Purpose Of The Study
- To assess ChatGPT-4o's diagnostic concordance in assigning BI-RADS categories on breast ultrasound images.
- To compare ChatGPT-4o's performance with experienced radiologists.
- To evaluate the consistency of AI in breast lesion classification.
Main Methods
- Retrospective analysis of 405 breast ultrasound images from 350 patients.
- Independent review and BI-RADS categorization by two experienced radiologists.
- Evaluation of the same images by ChatGPT-4o using a standardized prompt.
- Statistical analysis using Cohen's kappa and Fleiss' kappa to measure agreement.
Main Results
- High interobserver agreement between radiologists (Cohen's κ = 0.832).
- ChatGPT-4o demonstrated moderate to substantial agreement with radiologists (κ = 0.593–0.621).

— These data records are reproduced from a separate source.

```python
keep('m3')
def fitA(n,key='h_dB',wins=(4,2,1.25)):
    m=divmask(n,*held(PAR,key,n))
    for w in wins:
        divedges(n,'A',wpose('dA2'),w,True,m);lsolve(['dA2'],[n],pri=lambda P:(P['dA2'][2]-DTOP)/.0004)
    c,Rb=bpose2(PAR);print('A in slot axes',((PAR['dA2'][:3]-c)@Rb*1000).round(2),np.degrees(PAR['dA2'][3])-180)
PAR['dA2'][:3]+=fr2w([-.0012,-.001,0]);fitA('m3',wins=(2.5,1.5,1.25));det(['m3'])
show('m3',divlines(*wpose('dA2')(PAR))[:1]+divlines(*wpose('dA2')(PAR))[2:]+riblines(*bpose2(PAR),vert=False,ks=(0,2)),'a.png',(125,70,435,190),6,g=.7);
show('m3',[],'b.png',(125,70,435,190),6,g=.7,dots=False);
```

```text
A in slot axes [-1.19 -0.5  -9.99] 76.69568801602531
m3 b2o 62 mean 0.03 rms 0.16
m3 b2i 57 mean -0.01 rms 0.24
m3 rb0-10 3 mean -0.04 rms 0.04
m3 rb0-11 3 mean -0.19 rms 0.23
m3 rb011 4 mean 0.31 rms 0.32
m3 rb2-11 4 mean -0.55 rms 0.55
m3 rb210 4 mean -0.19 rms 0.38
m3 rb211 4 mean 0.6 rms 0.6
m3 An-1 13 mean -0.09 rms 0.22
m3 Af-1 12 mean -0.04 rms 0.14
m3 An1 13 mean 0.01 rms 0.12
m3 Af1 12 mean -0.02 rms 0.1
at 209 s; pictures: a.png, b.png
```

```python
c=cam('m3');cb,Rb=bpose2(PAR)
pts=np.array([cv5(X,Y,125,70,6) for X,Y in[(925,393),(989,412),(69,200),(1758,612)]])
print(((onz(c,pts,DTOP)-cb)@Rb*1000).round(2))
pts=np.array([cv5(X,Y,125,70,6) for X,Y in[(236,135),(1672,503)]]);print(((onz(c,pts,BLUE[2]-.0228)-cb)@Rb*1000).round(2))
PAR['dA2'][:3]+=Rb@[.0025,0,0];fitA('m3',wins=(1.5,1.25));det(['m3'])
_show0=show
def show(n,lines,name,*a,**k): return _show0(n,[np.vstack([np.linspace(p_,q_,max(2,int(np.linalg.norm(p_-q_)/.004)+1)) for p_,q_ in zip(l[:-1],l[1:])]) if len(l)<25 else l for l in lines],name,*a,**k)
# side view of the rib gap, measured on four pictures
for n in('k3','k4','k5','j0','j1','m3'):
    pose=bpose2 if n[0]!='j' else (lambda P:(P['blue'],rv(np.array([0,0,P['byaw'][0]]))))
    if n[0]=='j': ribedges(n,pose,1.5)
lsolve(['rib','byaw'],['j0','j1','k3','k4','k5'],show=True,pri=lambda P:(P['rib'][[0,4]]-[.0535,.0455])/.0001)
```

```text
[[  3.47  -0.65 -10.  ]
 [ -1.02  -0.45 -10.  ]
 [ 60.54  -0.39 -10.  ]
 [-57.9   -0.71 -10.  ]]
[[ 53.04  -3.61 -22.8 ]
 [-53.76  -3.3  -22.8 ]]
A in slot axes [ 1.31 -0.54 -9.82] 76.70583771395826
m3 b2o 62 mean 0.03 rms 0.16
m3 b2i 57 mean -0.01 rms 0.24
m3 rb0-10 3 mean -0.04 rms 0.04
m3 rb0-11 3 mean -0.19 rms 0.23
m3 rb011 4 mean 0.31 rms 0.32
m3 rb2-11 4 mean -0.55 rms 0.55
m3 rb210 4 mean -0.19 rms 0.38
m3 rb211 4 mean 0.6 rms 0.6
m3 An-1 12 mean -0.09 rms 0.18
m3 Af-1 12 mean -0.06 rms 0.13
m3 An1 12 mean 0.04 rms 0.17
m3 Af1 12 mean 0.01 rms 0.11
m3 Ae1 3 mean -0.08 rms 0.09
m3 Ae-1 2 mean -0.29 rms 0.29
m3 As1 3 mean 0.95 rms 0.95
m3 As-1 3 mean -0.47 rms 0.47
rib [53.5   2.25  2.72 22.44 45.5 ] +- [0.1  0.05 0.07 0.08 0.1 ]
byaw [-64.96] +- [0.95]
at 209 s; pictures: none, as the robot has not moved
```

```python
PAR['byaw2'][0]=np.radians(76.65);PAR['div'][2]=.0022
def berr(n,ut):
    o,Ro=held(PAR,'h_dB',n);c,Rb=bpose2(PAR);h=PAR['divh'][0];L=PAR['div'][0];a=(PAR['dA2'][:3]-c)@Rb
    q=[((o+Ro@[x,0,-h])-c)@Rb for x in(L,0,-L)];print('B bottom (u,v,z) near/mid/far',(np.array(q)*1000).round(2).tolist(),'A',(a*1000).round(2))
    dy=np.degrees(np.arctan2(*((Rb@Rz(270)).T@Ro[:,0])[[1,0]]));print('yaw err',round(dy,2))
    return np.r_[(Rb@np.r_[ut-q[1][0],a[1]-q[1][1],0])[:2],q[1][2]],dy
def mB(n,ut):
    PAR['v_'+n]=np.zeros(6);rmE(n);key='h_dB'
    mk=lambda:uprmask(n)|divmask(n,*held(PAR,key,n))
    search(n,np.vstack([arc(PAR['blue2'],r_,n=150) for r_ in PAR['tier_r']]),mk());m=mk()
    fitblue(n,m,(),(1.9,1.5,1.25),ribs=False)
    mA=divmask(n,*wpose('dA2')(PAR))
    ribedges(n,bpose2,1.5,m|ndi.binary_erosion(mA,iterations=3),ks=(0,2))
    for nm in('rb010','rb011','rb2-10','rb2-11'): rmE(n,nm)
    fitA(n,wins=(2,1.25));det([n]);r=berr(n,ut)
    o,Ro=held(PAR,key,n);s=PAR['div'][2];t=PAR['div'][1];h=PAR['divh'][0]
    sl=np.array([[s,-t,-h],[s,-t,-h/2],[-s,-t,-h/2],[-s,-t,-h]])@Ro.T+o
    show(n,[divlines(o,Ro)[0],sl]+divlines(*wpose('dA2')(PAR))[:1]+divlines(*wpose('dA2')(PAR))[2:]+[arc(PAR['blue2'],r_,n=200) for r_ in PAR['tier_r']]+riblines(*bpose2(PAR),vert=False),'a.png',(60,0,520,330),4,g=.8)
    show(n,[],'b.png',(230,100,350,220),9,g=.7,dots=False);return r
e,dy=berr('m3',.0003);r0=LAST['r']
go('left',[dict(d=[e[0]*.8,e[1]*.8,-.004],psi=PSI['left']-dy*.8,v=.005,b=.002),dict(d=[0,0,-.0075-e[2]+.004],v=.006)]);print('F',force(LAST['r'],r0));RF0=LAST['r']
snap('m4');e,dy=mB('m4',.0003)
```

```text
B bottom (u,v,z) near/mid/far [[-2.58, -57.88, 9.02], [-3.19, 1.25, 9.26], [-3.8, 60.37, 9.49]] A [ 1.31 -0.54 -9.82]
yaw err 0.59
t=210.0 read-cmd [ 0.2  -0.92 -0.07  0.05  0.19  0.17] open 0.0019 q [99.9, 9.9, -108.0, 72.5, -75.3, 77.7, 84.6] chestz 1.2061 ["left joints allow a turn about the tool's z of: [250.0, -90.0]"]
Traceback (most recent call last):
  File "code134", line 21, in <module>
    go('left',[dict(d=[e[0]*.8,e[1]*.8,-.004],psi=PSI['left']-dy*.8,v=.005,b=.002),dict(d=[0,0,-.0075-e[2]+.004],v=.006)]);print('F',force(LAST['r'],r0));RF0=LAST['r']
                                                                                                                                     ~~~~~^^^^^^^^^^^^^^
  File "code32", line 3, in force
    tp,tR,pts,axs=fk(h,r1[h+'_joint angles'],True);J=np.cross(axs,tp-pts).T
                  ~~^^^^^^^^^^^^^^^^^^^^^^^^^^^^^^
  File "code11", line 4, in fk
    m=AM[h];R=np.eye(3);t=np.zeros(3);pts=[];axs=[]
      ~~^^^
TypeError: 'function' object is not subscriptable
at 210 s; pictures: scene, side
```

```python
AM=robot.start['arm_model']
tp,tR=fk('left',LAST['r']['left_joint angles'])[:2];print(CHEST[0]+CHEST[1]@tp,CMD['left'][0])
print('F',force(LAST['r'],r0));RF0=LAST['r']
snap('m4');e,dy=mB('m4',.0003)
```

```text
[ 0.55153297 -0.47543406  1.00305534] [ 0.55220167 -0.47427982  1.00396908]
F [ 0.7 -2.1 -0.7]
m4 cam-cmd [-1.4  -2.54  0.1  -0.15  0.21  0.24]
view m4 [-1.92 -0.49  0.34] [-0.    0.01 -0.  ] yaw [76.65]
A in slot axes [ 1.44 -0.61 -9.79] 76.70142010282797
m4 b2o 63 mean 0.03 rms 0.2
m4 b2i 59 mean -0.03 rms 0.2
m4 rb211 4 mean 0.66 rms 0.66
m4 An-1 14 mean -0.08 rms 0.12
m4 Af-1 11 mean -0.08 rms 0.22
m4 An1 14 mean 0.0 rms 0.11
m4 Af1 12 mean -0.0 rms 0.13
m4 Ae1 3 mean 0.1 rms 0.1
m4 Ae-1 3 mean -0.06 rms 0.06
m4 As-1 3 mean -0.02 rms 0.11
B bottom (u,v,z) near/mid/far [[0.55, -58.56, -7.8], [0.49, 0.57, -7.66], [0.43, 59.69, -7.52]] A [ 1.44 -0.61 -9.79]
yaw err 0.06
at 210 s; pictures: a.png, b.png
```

- Highest concordance for BI-RADS 1 and 5; lower agreement for BI-RADS 3.
- Overall agreement among radiologists and AI was substantial (Fleiss' κ = 0.682).
- AI occasionally upstaged BI-RADS 3 cases and misclassified anatomical structures.
Conclusions
- ChatGPT-4o shows potential in interpreting breast ultrasound, especially for distinct benign and malignant findings.
- Limitations exist in classifying intermediate-risk lesions and interpreting artifacts.
- Current AI performance suggests its use as an adjunct to, not a replacement for, expert radiologists.